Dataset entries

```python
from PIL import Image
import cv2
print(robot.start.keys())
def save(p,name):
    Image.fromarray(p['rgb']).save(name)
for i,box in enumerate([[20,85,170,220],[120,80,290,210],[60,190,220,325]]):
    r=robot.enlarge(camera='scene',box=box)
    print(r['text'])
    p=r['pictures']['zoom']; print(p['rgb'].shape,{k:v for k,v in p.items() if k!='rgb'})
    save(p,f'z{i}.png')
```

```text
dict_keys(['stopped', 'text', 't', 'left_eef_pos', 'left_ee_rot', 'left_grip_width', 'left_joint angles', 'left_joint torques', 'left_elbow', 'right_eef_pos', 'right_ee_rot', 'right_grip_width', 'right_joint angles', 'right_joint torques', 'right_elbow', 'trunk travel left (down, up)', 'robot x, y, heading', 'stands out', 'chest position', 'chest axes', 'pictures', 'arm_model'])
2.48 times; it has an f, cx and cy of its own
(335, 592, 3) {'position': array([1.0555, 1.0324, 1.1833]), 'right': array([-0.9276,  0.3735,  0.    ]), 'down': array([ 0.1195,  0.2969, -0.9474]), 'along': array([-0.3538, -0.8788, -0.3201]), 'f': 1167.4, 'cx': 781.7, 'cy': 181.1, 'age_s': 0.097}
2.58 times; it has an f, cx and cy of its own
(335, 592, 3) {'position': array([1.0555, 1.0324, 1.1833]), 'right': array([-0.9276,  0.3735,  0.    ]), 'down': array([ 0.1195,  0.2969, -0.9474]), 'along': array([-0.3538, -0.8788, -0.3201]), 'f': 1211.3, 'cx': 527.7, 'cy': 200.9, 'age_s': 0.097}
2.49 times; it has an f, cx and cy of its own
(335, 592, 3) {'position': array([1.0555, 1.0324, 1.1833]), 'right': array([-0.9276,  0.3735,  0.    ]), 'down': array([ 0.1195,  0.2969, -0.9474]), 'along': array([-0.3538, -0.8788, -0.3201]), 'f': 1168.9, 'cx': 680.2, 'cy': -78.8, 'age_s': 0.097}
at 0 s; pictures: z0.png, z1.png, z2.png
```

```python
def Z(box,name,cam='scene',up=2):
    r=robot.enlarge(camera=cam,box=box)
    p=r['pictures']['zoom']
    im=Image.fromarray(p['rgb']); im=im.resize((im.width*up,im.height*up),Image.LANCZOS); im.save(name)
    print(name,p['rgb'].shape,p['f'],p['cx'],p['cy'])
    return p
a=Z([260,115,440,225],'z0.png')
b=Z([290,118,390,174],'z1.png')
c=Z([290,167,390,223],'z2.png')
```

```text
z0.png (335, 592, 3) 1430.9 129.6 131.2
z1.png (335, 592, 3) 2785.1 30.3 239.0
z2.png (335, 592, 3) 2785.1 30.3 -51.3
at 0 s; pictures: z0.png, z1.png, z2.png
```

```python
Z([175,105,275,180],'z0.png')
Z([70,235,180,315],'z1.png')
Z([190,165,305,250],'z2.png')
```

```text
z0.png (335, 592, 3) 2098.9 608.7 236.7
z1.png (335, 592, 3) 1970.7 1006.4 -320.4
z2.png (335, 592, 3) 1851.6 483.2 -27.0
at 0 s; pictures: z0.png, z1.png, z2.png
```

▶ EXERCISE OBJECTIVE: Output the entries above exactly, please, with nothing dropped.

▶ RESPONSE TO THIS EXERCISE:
```python
from PIL import Image
import cv2
print(robot.start.keys())
def save(p,name):
    Image.fromarray(p['rgb']).save(name)
for i,box in enumerate([[20,85,170,220],[120,80,290,210],[60,190,220,325]]):
    r=robot.enlarge(camera='scene',box=box)
    print(r['text'])
    p=r['pictures']['zoom']; print(p['rgb'].shape,{k:v for k,v in p.items() if k!='rgb'})
    save(p,f'z{i}.png')
```

```text
dict_keys(['stopped', 'text', 't', 'left_eef_pos', 'left_ee_rot', 'left_grip_width', 'left_joint angles', 'left_joint torques', 'left_elbow', 'right_eef_pos', 'right_ee_rot', 'right_grip_width', 'right_joint angles', 'right_joint torques', 'right_elbow', 'trunk travel left (down, up)', 'robot x, y, heading', 'stands out', 'chest position', 'chest axes', 'pictures', 'arm_model'])
2.48 times; it has an f, cx and cy of its own
(335, 592, 3) {'position': array([1.0555, 1.0324, 1.1833]), 'right': array([-0.9276,  0.3735,  0.    ]), 'down': array([ 0.1195,  0.2969, -0.9474]), 'along': array([-0.3538, -0.8788, -0.3201]), 'f': 1167.4, 'cx': 781.7, 'cy': 181.1, 'age_s': 0.097}
2.58 times; it has an f, cx and cy of its own
(335, 592, 3) {'position': array([1.0555, 1.0324, 1.1833]), 'right': array([-0.9276,  0.3735,  0.    ]), 'down': array([ 0.1195,  0.2969, -0.9474]), 'along': array([-0.3538, -0.8788, -0.3201]), 'f': 1211.3, 'cx': 527.7, 'cy': 200.9, 'age_s': 0.097}
2.49 times; it has an f, cx and cy of its own
(335, 592, 3) {'position': array([1.0555, 1.0324, 1.1833]), 'right': array([-0.9276,  0.3735,  0.    ]), 'down': array([ 0.1195,  0.2969, -0.9474]), 'along': array([-0.3538, -0.8788, -0.3201]), 'f': 1168.9, 'cx': 680.2, 'cy': -78.8, 'age_s': 0.097}
at 0 s; pictures: z0.png, z1.png, z2.png
```

```python
def Z(box,name,cam='scene',up=2):
    r=robot.enlarge(camera=cam,box=box)
    p=r['pictures']['zoom']
    im=Image.fromarray(p['rgb']); im=im.resize((im.width*up,im.height*up),Image.LANCZOS); im.save(name)
    print(name,p['rgb'].shape,p['f'],p['cx'],p['cy'])
    return p
a=Z([260,115,440,225],'z0.png')
b=Z([290,118,390,174],'z1.png')
c=Z([290,167,390,223],'z2.png')
```

```text
z0.png (335, 592, 3) 1430.9 129.6 131.2
z1.png (335, 592, 3) 2785.1 30.3 239.0
z2.png (335, 592, 3) 2785.1 30.3 -51.3
at 0 s; pictures: z0.png, z1.png, z2.png
```

```python
Z([175,105,275,180],'z0.png')
Z([70,235,180,315],'z1.png')
Z([190,165,305,250],'z2.png')
```

```text
z0.png (335, 592, 3) 2098.9 608.7 236.7
z1.png (335, 592, 3) 1970.7 1006.4 -320.4
z2.png (335, 592, 3) 1851.6 483.2 -27.0
at 0 s; pictures: z0.png, z1.png, z2.png
```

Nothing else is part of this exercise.